Wednesday, September 14, 2011

Stumbling

Today's passage:  I Corinthians 1:21-31
     Three boys a messy house does make.  I have an almost two year old who will drag out nearly everything he can reach, and a four year old who will drag out everything his brother can't.  Needless to say, there is an endless trail of random things strewn around my house, no matter my best effort from trying to keep them off the floor.  Just when I have organized the shoes in the foyer for the five hundred and seventieth time, my littlest guy wants to try on every pair.  Almost as soon as I have mopped my kitchen floor, something gets spilled.  I feel like I am always putting out fires, and it never looks like anything is getting accomplished. When I am trying to stay on a chore schedule, getting my list of things done (which I don't do very well veering off my list, I want to check everything off of it) I walk right past many of the misplaced objects in my path.  If I am on a mission to tidy up the bathroom, I am not going to stop and pick up every toy in my way en route, or my destination will never be reached.  If I am intent on getting the folded laundry put away, I probably should move those items that are cluttering the stairs but am not willing to put the laundry basket down to do that at the moment.  Would it make sense to do it right then?  Yes.  Would it be wise?  If I want to avoid a fall, most definitely.  Then why on earth do I procrastinate?  Because I am too focused on the task I have in my mind to do.  I don't want to get sidelined with something that I did not have planned that day.  Of course, picking up should be my plan every day because it is never ending.  But because it is never ending, I would never get to anything else in my house. 
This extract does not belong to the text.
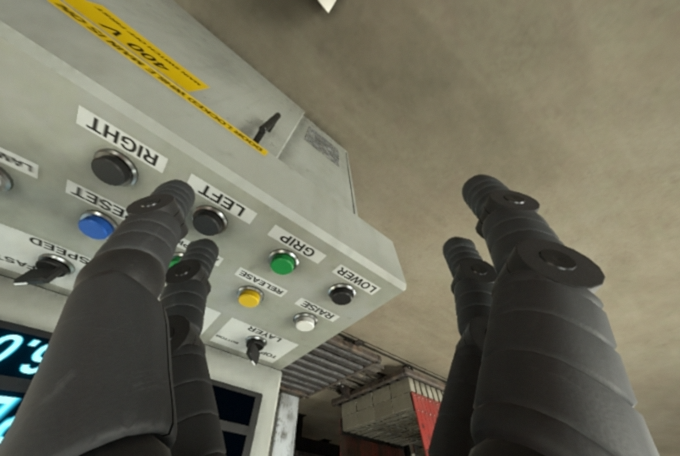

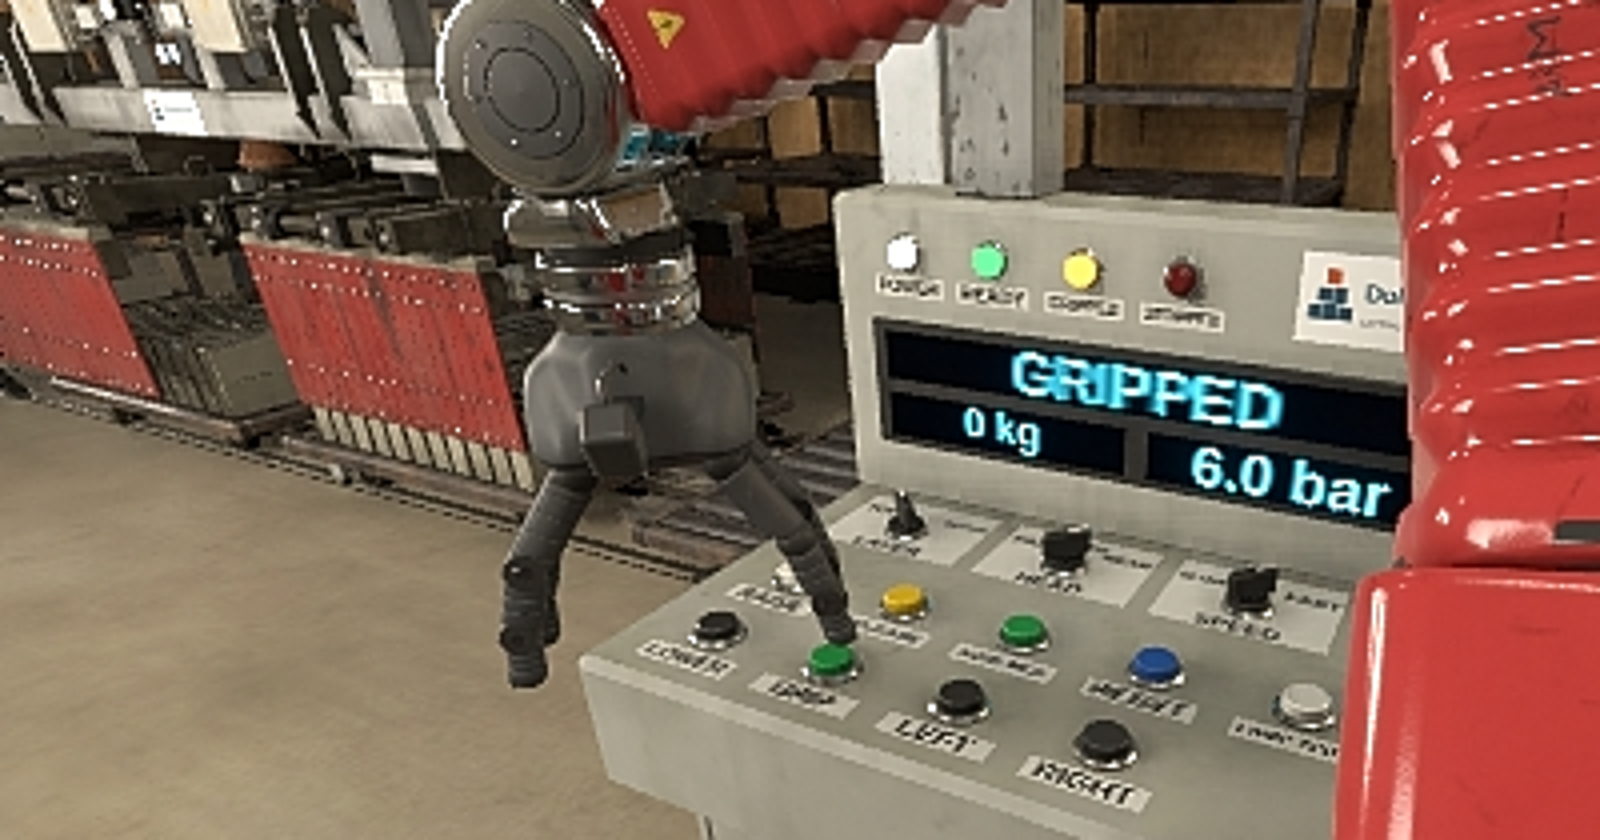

     "But we preach Christ crucified, unto the Jews a stumblingblock, and unto the Greeks foolishness;"
     The unbelieving Jews could not accept the cross.  It was right in their line of vision, but they had to shield their eyes from what they did not want to see.  This crucifixion that Christ went through was not on their checklist for the Messiah.  It was not in agreement with what they believed.  They would purposely have to walk around it because it was in their path.  All of their rituals, sacrifices, cleansings, pointed right to it, but they were too focused on what they wanted to believe to accept that this was something necessary for them.  If they would actually take a good look at the cross, they would understand that it fell in line with everything they believed.  But they didn't want to look.  They couldn't move it out of the way, so that meant ignoring it. 
     I've learned to ignore the lost and found items in my house.  It would be better and safer if I would just bend over and pick them up.  I'm too determined to stick to my little checklist.  Often, I'm too weary and overcome with everything else that I have to do.  And really, it is not the picking up, it is the putting away.  Every item has a different home, which means trips all over my house.  That gets time-consuming.  Maybe that is what bothered the Jews the most.  If they paid attention to the cross, they would have to fit it in somewhere.  They would have to incorporate it somehow into what they believed, and that might take some major reworking.  They weren't willing to do that kind of work.  They didn't want to give the cross a home.  Their biggest mistake is thinking that they would have to make the crucifixion work for them.  The crucifixion was the work.  They needed to discard their other thoughts and only grab onto that. 
    My house would look a lot neater if I made sure everything was in its place.  It might mean the floor didn't get mopped today.  It might mean the refrigerator didn't get cleaned out.  It might mean the bookshelves didn't get dusted, again.  But that is probably less noticeable than a room littered with misfit items.  I would do better to toss my checklist and just do the things that are immediately necessary.